My trip to Oklahoma in November 2019 was to give a lecture to the Men's Dinner Club of Oklahoma City. I took a few pictures of the venue and the people.
This dinner club was established just a few months after Oklahoma became a state (in November 1907), with Oklahoma City as the capital, stealing it from the former capital at Guthrie.
About 150 people were in attendance in the Sam Nobel Special Events Center at the National Cowboy and Western Heritage Museum. Unfortunately, the lecture was held after hours and I could not see the museum. But it looked like a real treasure not to be missed.
Five triptych's of western art were on display in the lecture hall. This one portrays Monument Valley in Utah and Arizona. The triptych's painted by New Mexico artist Wilson Hurley.
A view of my opening slide inside the lecture hall.
I recognized this painting of Grand Canyon, viewed from the South Kaibab Trail on Cedar Ridge.
A photo taken with the immediate former governor of Oklahoma who was in attendance. She is pictured to my left, Mary Fallin. He husband, Wade Christensen is to her left. The others were attendees in the photograph for the local newspaper but were unidentified to me.
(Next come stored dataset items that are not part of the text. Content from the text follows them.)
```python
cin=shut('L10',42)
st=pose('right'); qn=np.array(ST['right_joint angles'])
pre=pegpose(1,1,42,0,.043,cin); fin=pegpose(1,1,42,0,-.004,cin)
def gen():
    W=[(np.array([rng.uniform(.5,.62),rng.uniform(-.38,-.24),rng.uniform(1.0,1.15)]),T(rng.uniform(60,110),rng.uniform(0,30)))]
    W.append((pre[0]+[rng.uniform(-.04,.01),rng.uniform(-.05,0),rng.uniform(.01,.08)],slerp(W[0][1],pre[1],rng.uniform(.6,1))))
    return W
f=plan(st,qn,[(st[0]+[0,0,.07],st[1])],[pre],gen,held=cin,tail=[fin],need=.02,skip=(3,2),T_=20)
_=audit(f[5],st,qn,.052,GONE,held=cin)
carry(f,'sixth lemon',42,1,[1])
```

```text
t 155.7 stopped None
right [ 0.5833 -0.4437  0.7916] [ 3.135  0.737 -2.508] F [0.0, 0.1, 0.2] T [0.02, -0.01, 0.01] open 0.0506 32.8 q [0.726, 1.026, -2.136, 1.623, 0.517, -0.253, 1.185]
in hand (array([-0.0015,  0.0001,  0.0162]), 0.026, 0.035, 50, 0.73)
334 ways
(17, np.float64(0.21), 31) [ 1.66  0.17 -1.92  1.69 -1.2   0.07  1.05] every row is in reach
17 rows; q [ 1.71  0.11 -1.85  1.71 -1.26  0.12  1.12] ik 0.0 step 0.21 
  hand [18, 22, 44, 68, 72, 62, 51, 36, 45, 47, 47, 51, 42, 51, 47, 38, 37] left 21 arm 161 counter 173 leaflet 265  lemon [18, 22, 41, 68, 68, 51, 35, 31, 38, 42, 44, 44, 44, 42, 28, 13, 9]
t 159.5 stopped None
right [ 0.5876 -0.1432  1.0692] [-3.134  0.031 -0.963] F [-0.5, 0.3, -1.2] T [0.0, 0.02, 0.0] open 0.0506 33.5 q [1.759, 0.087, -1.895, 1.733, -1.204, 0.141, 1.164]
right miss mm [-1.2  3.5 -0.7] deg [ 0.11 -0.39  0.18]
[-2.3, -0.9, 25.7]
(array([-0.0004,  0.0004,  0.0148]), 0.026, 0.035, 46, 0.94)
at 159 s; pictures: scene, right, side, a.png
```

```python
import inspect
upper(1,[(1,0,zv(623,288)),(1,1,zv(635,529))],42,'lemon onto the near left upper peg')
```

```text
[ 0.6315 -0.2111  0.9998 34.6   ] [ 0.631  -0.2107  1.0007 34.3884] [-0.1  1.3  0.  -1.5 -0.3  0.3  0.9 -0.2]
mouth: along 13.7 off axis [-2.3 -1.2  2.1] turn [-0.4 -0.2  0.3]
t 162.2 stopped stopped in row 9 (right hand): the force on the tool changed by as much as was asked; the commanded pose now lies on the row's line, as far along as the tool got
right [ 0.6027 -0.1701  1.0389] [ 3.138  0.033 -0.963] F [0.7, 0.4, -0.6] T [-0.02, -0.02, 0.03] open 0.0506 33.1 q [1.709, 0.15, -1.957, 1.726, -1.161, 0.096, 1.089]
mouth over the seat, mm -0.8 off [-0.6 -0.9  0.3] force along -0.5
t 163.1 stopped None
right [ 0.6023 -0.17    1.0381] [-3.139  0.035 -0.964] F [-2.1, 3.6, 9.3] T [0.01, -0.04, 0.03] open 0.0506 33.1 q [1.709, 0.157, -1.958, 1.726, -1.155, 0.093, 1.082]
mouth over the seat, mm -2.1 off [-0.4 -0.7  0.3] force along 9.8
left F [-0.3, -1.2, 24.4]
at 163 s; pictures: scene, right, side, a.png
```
This was a suit and tie affair. And I compiled!
While in Oklahoma City, I visited the National Memorial at the former site of the Alfred P. Murrah Federal Building. This was the site of the bombing on April 19, 1995.
A reflecting pool (covered while under reconstruction) marks the site of 5th Avenue that ran on the north side of the building (on the left in this photo). The vehicle with the bomb pulled up in front of the building about half way down the length of the pool.
The northeast corner of the original building is preserved as part of the monument.
The chairs each represent one of the 168 people killed in the act of domestic terrorism. The nine rows of chairs represent which floor the person was employed on.
The Memorial is a moving tribute to a senseless act of destruction and murder. The perpetrator was a white nationalist intent on destroying the government. One wonders if the harmful idea that, "...the government is the problem," so callously stated by a former President of the United States, helped to fan this senseless act. As a country, we need to abandon this harmful idea and the notion that it is proper politics. Indeed, many of our current problems stem from this worthless idea.